Although the majority of results with AU showed that rats did not display the behavioral syndrome, some of the studies with 5-HT6 receptor antagonists indicate the induction of at least some elements of the behavioral syndrome with the drugs tested. However, in general, the overall behavioral syndrome (stretching, yawning and chewing) is not a consistent phenomenon observed with either AO or 5-HT6 receptor antagonists in rats. This points out how the interpretation of the interaction between ligands and 5-HT5 receptors may possibly defect of better understanding of 5-HT6 receptor ligands, both in their pharmacodynamic and pharmacokinetics/metabolic properties.
 
6. Conclusions
 
Although experimental inconsistencies also exist for other 5-HT receptors, i.e. 5-HT1A and 5-HT2, the marked paucity of information on 5-HT6 receptors, due to the insufficient data on 5-HT5 receptor ligands, particularly hampers our understanding of 5-HT5 receptor pharmacology.
 
However, the picture of 5-HT5 receptors is more complex than expected, as their interaction with 5-HT6 ligands might also depend on neuroanatomical region. In fact, there is even a report that shows that the up-regulation in activity-regulated cytoskeleton-associated protein (Arc) mRNA expression caused by subcutaneous administration of the purported agonist LY586713 is blocked by the subcutaneous administration of the antagonist/inverse agonist SB-27 1046 in hippocampus and parietal cortex but not in cingulate and orbital cortex.
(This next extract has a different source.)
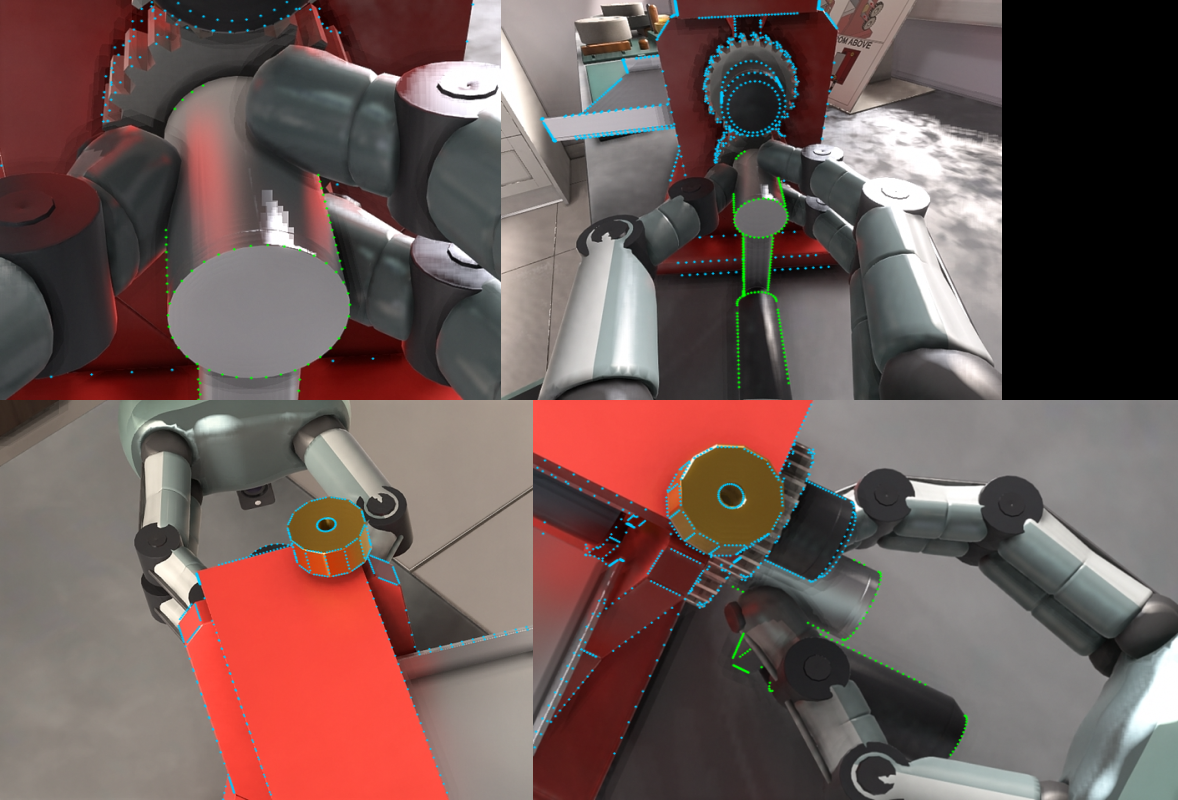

Moreover, in the latter brain regions, the antagonist SB-27 1046 increased Arc mRNA expression similarly to the agonist LY-586713. Thus, regional brain differences also may then account for some of the inconsistencies. Such regional difference may well account for the discrepancies in microdialysis studies as well. Additionally, it remains to document whether the G proteins linked to 5-HT6 receptors are differently expressed in the different brain regions.
 
In the field of 5-HT6 receptors there are several inconsistent findings in need of further study. We think that experimental and procedural flaws might be, at least in part, at the source of these inconsistencies and such inconsistencies could be avoided if some precautions were taken. These include: 1) the use of different radioligands which can provide quite different results in affinity characterization studies; 2) the use of different tissues receptor density and biochemical readouts as these may affect the definition of a compound as silent antagonist, agonist or inverse agonist: 3) more information on possible active metabolites and/or pharmacokinetic differences across compounds that may produce vastly different in vivo neurochemical and behavioral profiles; and 4) more information on receptor selectivity.
 
Additionally, only very few studies use a 5-HT6 receptor antagonist to block the effect of an 5-HT6 receptor agonist. The reverse (5-HT6 receptor agonist against an effect mediated by 5-HT6 receptor antagonist) has never been assessed. If the 5-HT6 ligands competitively bind to the same site, the effect of an agonist should be counteracted by an antagonist, and vice versa.